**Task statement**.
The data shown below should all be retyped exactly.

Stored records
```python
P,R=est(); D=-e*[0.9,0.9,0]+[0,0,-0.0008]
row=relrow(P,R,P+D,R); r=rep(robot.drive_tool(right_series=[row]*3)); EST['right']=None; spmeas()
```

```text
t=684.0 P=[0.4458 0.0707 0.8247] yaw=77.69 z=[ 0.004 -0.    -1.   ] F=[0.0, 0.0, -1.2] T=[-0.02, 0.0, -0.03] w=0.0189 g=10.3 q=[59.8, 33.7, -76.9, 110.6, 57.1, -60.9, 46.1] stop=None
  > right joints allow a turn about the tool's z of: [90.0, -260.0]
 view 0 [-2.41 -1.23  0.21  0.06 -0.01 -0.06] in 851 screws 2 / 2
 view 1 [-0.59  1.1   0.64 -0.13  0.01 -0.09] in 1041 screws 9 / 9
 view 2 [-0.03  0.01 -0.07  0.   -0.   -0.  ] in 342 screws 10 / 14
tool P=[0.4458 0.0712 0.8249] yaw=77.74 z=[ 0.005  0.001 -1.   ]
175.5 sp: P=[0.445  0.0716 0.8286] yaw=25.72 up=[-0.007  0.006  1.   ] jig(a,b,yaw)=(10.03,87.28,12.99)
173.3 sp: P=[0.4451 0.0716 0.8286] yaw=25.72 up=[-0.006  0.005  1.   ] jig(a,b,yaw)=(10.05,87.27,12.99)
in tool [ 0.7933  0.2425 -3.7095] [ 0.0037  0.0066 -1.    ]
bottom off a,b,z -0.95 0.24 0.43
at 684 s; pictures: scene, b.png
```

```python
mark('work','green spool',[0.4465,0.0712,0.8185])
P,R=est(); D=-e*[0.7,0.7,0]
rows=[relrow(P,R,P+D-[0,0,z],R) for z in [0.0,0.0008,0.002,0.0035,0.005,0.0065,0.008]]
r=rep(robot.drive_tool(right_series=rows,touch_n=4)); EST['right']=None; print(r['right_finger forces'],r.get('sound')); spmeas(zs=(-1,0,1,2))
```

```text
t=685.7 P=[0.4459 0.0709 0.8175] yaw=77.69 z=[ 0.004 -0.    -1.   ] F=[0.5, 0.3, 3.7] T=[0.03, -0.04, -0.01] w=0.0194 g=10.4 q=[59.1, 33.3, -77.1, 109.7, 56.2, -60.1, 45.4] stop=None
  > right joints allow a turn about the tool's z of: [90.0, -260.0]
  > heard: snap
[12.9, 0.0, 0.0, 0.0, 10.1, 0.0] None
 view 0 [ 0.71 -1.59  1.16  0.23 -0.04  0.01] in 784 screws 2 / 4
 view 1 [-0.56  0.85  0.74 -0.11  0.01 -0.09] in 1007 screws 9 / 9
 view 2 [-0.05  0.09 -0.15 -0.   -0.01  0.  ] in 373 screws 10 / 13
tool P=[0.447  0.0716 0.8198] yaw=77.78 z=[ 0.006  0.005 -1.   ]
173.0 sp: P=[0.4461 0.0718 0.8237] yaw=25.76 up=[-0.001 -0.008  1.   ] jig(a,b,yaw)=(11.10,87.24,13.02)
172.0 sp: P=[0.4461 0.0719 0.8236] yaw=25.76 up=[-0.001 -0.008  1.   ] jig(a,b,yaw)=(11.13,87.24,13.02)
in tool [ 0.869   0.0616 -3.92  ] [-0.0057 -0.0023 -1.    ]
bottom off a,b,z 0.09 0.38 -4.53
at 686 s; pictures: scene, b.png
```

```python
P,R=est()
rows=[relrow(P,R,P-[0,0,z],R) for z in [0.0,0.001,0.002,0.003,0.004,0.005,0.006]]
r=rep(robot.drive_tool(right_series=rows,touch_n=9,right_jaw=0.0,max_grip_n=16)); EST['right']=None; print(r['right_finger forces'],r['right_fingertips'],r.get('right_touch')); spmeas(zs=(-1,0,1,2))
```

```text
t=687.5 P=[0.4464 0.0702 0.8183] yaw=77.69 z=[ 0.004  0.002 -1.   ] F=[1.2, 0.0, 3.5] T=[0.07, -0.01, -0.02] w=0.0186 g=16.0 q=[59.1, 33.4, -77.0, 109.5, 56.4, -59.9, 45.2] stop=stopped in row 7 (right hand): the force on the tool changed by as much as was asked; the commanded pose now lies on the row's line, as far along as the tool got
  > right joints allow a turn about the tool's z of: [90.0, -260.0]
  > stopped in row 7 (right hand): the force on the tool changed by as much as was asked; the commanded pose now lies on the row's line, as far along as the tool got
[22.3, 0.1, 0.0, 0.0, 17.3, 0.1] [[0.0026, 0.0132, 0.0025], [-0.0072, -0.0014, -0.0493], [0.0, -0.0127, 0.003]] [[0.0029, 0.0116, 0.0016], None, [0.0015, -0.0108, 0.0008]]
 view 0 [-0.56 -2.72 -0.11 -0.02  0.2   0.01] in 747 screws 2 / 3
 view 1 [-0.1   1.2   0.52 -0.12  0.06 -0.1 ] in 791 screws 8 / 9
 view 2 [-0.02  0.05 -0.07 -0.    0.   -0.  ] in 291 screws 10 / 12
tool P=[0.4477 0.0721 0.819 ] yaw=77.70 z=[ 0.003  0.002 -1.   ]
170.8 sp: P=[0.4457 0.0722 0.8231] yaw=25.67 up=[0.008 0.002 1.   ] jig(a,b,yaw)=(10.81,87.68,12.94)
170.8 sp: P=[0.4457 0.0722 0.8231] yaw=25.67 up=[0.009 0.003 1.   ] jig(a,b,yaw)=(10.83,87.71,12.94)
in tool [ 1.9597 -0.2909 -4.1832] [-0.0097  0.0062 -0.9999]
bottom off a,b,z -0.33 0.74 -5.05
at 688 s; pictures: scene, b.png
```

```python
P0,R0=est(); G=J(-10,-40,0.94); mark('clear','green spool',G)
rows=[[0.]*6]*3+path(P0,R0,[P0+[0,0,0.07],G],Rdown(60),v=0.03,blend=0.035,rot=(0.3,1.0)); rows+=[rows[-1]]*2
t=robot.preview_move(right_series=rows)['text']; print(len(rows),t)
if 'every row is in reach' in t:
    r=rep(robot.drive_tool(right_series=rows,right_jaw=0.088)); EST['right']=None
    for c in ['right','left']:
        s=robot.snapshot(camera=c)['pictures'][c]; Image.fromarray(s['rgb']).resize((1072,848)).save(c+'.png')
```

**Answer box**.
```python
P,R=est(); D=-e*[0.9,0.9,0]+[0,0,-0.0008]
row=relrow(P,R,P+D,R); r=rep(robot.drive_tool(right_series=[row]*3)); EST['right']=None; spmeas()
```

```text
t=684.0 P=[0.4458 0.0707 0.8247] yaw=77.69 z=[ 0.004 -0.    -1.   ] F=[0.0, 0.0, -1.2] T=[-0.02, 0.0, -0.03] w=0.0189 g=10.3 q=[59.8, 33.7, -76.9, 110.6, 57.1, -60.9, 46.1] stop=None
  > right joints allow a turn about the tool's z of: [90.0, -260.0]
 view 0 [-2.41 -1.23  0.21  0.06 -0.01 -0.06] in 851 screws 2 / 2
 view 1 [-0.59  1.1   0.64 -0.13  0.01 -0.09] in 1041 screws 9 / 9
 view 2 [-0.03  0.01 -0.07  0.   -0.   -0.  ] in 342 screws 10 / 14
tool P=[0.4458 0.0712 0.8249] yaw=77.74 z=[ 0.005  0.001 -1.   ]
175.5 sp: P=[0.445  0.0716 0.8286] yaw=25.72 up=[-0.007  0.006  1.   ] jig(a,b,yaw)=(10.03,87.28,12.99)
173.3 sp: P=[0.4451 0.0716 0.8286] yaw=25.72 up=[-0.006  0.005  1.   ] jig(a,b,yaw)=(10.05,87.27,12.99)
in tool [ 0.7933  0.2425 -3.7095] [ 0.0037  0.0066 -1.    ]
bottom off a,b,z -0.95 0.24 0.43
at 684 s; pictures: scene, b.png
```

```python
mark('work','green spool',[0.4465,0.0712,0.8185])
P,R=est(); D=-e*[0.7,0.7,0]
rows=[relrow(P,R,P+D-[0,0,z],R) for z in [0.0,0.0008,0.002,0.0035,0.005,0.0065,0.008]]
r=rep(robot.drive_tool(right_series=rows,touch_n=4)); EST['right']=None; print(r['right_finger forces'],r.get('sound')); spmeas(zs=(-1,0,1,2))
```

```text
t=685.7 P=[0.4459 0.0709 0.8175] yaw=77.69 z=[ 0.004 -0.    -1.   ] F=[0.5, 0.3, 3.7] T=[0.03, -0.04, -0.01] w=0.0194 g=10.4 q=[59.1, 33.3, -77.1, 109.7, 56.2, -60.1, 45.4] stop=None
  > right joints allow a turn about the tool's z of: [90.0, -260.0]
  > heard: snap
[12.9, 0.0, 0.0, 0.0, 10.1, 0.0] None
 view 0 [ 0.71 -1.59  1.16  0.23 -0.04  0.01] in 784 screws 2 / 4
 view 1 [-0.56  0.85  0.74 -0.11  0.01 -0.09] in 1007 screws 9 / 9
 view 2 [-0.05  0.09 -0.15 -0.   -0.01  0.  ] in 373 screws 10 / 13
tool P=[0.447  0.0716 0.8198] yaw=77.78 z=[ 0.006  0.005 -1.   ]
173.0 sp: P=[0.4461 0.0718 0.8237] yaw=25.76 up=[-0.001 -0.008  1.   ] jig(a,b,yaw)=(11.10,87.24,13.02)
172.0 sp: P=[0.4461 0.0719 0.8236] yaw=25.76 up=[-0.001 -0.008  1.   ] jig(a,b,yaw)=(11.13,87.24,13.02)
in tool [ 0.869   0.0616 -3.92  ] [-0.0057 -0.0023 -1.    ]
bottom off a,b,z 0.09 0.38 -4.53
at 686 s; pictures: scene, b.png
```

```python
P,R=est()
rows=[relrow(P,R,P-[0,0,z],R) for z in [0.0,0.001,0.002,0.003,0.004,0.005,0.006]]
r=rep(robot.drive_tool(right_series=rows,touch_n=9,right_jaw=0.0,max_grip_n=16)); EST['right']=None; print(r['right_finger forces'],r['right_fingertips'],r.get('right_touch')); spmeas(zs=(-1,0,1,2))
```

```text
t=687.5 P=[0.4464 0.0702 0.8183] yaw=77.69 z=[ 0.004  0.002 -1.   ] F=[1.2, 0.0, 3.5] T=[0.07, -0.01, -0.02] w=0.0186 g=16.0 q=[59.1, 33.4, -77.0, 109.5, 56.4, -59.9, 45.2] stop=stopped in row 7 (right hand): the force on the tool changed by as much as was asked; the commanded pose now lies on the row's line, as far along as the tool got
  > right joints allow a turn about the tool's z of: [90.0, -260.0]
  > stopped in row 7 (right hand): the force on the tool changed by as much as was asked; the commanded pose now lies on the row's line, as far along as the tool got
[22.3, 0.1, 0.0, 0.0, 17.3, 0.1] [[0.0026, 0.0132, 0.0025], [-0.0072, -0.0014, -0.0493], [0.0, -0.0127, 0.003]] [[0.0029, 0.0116, 0.0016], None, [0.0015, -0.0108, 0.0008]]
 view 0 [-0.56 -2.72 -0.11 -0.02  0.2   0.01] in 747 screws 2 / 3
 view 1 [-0.1   1.2   0.52 -0.12  0.06 -0.1 ] in 791 screws 8 / 9
 view 2 [-0.02  0.05 -0.07 -0.    0.   -0.  ] in 291 screws 10 / 12
tool P=[0.4477 0.0721 0.819 ] yaw=77.70 z=[ 0.003  0.002 -1.   ]
170.8 sp: P=[0.4457 0.0722 0.8231] yaw=25.67 up=[0.008 0.002 1.   ] jig(a,b,yaw)=(10.81,87.68,12.94)
170.8 sp: P=[0.4457 0.0722 0.8231] yaw=25.67 up=[0.009 0.003 1.   ] jig(a,b,yaw)=(10.83,87.71,12.94)
in tool [ 1.9597 -0.2909 -4.1832] [-0.0097  0.0062 -0.9999]
bottom off a,b,z -0.33 0.74 -5.05
at 688 s; pictures: scene, b.png
```

```python
P0,R0=est(); G=J(-10,-40,0.94); mark('clear','green spool',G)
rows=[[0.]*6]*3+path(P0,R0,[P0+[0,0,0.07],G],Rdown(60),v=0.03,blend=0.035,rot=(0.3,1.0)); rows+=[rows[-1]]*2
t=robot.preview_move(right_series=rows)['text']; print(len(rows),t)
if 'every row is in reach' in t:
    r=rep(robot.drive_tool(right_series=rows,right_jaw=0.088)); EST['right']=None
    for c in ['right','left']:
        s=robot.snapshot(camera=c)['pictures'][c]; Image.fromarray(s['rgb']).resize((1072,848)).save(c+'.png')
```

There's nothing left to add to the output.